A study conducted in 2020 revealed that over 48% of businesses use machine learning, deep learning, natural language processing, and more to improve their businesses. Another report by Cisco says that 83% of businesses believe using AI in their operations is a top priority.
Besides these, numerous other stats, facts, and trivia testify to how AI and ML will play a significant role across all industries. The technologies are considered one of the critical pillars of Web3, after blockchain and AR/VR.
But how exactly are these technologies being applied today? Here’s a list of the top 5 applications of AI and ML in 2022.
As the involvement of e-commerce in our daily lives increases, the platforms are trying to up their game on multiple fronts to make our experience as simple and hassle-free as possible. One of the focuses of such companies is product recommendation systems.
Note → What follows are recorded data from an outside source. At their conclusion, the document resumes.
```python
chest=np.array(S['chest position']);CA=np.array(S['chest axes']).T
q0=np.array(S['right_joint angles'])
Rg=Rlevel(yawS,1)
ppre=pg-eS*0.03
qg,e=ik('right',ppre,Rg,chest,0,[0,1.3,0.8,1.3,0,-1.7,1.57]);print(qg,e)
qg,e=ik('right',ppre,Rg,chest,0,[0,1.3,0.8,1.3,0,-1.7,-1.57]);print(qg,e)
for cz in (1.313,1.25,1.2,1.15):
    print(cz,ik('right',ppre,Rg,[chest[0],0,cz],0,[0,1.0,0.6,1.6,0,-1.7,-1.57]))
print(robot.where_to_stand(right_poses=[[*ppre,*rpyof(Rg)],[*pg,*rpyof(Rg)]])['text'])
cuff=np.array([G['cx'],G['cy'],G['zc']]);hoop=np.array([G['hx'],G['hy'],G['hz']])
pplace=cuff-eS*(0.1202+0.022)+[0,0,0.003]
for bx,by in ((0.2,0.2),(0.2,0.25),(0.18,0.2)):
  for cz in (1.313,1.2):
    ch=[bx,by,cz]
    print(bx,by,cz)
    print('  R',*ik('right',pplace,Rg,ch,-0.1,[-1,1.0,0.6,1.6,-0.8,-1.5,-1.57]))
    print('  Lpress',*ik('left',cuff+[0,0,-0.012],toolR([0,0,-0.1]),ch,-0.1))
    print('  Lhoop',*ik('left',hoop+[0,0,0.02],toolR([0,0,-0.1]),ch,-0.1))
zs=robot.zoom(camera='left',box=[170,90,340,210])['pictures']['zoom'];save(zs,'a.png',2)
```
These systems require AI and ML to suggest products for people to buy. Their purpose can gauge the effectiveness of these systems. For product recommendations, the aim is for people to spend more on the platform. So ML will be leveraged to build recommendation systems with a higher conversion rate.
This is another aspect e-commerce platforms focus on. However, this feature is not available with just them but with any company that interacts with their customers. In an age where personalization and customization are being promoted, chatbots are the perfect place to use AI and ML.
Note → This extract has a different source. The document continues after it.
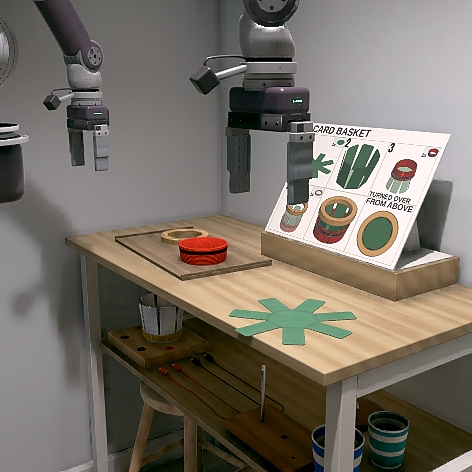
People want answers and responses which are quick but also valuable for them. Some even expect the systems to respond as humans and in the tone they prefer. While the last part is on the extreme side of the spectrum, it will surely be pursued by companies in the future.
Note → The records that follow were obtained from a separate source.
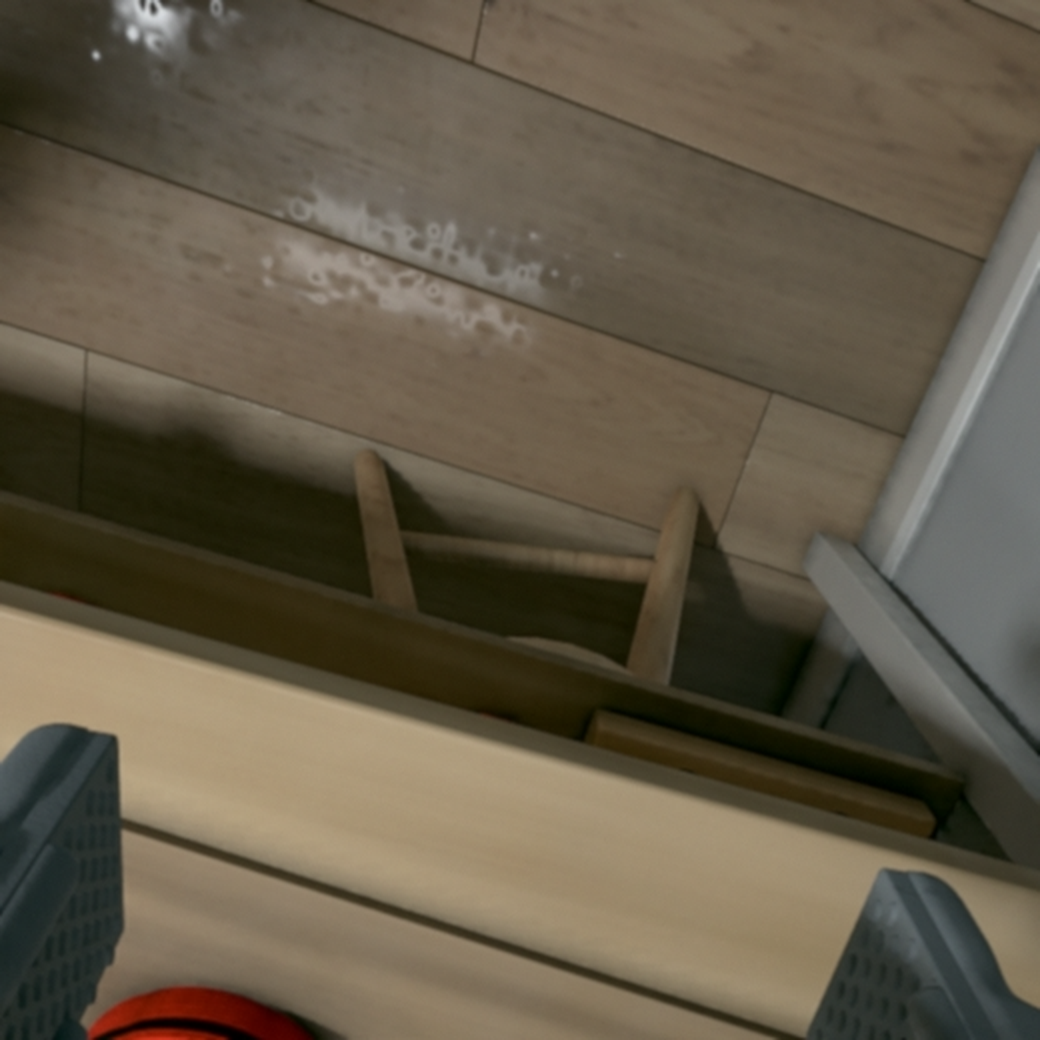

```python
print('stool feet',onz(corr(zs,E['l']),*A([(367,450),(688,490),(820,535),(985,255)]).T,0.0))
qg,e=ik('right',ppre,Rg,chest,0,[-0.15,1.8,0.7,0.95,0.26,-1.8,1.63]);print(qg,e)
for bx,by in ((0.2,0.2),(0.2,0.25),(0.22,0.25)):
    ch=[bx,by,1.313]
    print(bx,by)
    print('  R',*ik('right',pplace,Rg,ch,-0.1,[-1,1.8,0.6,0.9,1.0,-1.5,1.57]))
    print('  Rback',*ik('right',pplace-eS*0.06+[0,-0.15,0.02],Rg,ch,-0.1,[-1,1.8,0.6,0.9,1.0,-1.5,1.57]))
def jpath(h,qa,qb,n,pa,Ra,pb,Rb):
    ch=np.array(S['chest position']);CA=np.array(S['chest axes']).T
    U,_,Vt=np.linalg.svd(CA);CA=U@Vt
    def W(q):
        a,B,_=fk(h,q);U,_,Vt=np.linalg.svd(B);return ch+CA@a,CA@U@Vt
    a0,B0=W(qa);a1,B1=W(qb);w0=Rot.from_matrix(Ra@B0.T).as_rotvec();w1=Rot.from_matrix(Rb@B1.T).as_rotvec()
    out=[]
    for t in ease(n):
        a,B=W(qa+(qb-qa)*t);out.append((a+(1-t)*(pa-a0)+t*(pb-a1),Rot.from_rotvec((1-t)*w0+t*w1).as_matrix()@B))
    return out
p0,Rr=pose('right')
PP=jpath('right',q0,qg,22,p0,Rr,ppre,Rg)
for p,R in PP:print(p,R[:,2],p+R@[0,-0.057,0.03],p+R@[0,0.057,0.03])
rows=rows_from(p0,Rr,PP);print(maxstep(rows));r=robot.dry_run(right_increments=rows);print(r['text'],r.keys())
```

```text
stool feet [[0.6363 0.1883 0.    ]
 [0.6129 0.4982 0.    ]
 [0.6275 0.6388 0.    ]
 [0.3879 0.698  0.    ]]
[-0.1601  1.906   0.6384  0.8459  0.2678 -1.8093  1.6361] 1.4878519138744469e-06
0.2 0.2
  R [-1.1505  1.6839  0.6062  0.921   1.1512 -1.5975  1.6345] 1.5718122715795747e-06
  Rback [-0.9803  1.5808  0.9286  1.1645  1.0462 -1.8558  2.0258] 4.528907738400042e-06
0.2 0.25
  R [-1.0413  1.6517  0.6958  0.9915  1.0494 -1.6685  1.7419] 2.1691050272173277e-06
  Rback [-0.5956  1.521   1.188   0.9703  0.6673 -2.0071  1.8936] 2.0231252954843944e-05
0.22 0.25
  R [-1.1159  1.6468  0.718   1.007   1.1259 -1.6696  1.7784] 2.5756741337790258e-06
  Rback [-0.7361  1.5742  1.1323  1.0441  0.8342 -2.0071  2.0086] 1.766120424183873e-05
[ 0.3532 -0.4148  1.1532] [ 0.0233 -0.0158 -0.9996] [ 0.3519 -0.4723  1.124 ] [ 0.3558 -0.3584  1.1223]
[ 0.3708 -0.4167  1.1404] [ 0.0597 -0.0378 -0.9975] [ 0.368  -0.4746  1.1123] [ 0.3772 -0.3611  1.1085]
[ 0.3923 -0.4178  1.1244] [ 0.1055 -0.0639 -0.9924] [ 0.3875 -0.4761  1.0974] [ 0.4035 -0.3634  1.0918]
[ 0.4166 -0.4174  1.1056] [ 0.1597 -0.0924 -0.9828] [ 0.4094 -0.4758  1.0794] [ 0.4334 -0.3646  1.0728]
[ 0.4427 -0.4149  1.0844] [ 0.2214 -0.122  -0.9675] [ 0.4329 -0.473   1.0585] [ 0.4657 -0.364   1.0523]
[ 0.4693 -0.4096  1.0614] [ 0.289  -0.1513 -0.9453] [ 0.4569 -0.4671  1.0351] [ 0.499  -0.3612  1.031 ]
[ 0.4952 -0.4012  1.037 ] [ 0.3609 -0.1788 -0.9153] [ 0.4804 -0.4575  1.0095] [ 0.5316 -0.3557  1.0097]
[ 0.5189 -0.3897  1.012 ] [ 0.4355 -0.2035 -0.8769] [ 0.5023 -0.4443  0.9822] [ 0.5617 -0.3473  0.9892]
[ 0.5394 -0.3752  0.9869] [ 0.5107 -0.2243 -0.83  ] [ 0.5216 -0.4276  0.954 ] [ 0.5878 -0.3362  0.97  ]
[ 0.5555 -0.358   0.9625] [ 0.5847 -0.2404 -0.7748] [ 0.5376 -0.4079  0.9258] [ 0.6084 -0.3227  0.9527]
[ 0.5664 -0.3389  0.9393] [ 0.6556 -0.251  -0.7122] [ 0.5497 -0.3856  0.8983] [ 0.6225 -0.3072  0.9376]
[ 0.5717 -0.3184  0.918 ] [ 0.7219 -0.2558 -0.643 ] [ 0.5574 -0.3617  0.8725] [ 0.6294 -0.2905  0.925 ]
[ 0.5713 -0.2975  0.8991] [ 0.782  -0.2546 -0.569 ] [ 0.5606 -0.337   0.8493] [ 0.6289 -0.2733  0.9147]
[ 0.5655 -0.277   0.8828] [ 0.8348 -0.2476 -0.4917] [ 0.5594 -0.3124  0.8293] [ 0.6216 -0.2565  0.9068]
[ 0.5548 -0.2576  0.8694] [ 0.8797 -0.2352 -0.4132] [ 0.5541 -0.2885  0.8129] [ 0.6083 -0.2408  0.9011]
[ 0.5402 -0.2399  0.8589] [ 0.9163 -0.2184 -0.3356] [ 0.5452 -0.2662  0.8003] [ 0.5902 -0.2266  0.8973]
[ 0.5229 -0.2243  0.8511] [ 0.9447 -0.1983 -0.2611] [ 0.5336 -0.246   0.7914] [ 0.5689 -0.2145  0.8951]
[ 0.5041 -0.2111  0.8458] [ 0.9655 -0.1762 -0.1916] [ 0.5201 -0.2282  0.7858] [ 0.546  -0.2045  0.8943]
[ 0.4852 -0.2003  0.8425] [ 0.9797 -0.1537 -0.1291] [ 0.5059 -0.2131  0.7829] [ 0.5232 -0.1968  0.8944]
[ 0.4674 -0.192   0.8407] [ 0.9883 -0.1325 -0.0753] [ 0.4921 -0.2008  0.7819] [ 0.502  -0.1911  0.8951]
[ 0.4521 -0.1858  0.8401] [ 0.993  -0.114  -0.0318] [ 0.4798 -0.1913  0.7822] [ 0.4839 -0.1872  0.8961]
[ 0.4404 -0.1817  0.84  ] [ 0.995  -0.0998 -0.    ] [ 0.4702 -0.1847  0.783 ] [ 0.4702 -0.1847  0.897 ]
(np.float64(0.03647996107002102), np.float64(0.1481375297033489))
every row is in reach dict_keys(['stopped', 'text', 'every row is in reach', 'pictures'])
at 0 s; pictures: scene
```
Malware, viruses, and other forms of cyberattacks are evolving at a rapid speed. As a result, cybercriminals are devising innovative strategies to which the most prominent companies and organizations do not have an answer.
This is because the systems are much less enhanced than the ones the hackers possess, and our skills and expertise need constant upgrades too. As a result, ML and AI can help us. Here’s how.
AI and ML can identify patterns, look at historical data to predict future patterns, and understand the overall system. It can do all this and more, and it can do it fast. Thus if we need to keep our IT infrastructures secure, AI and ML will need to work with them.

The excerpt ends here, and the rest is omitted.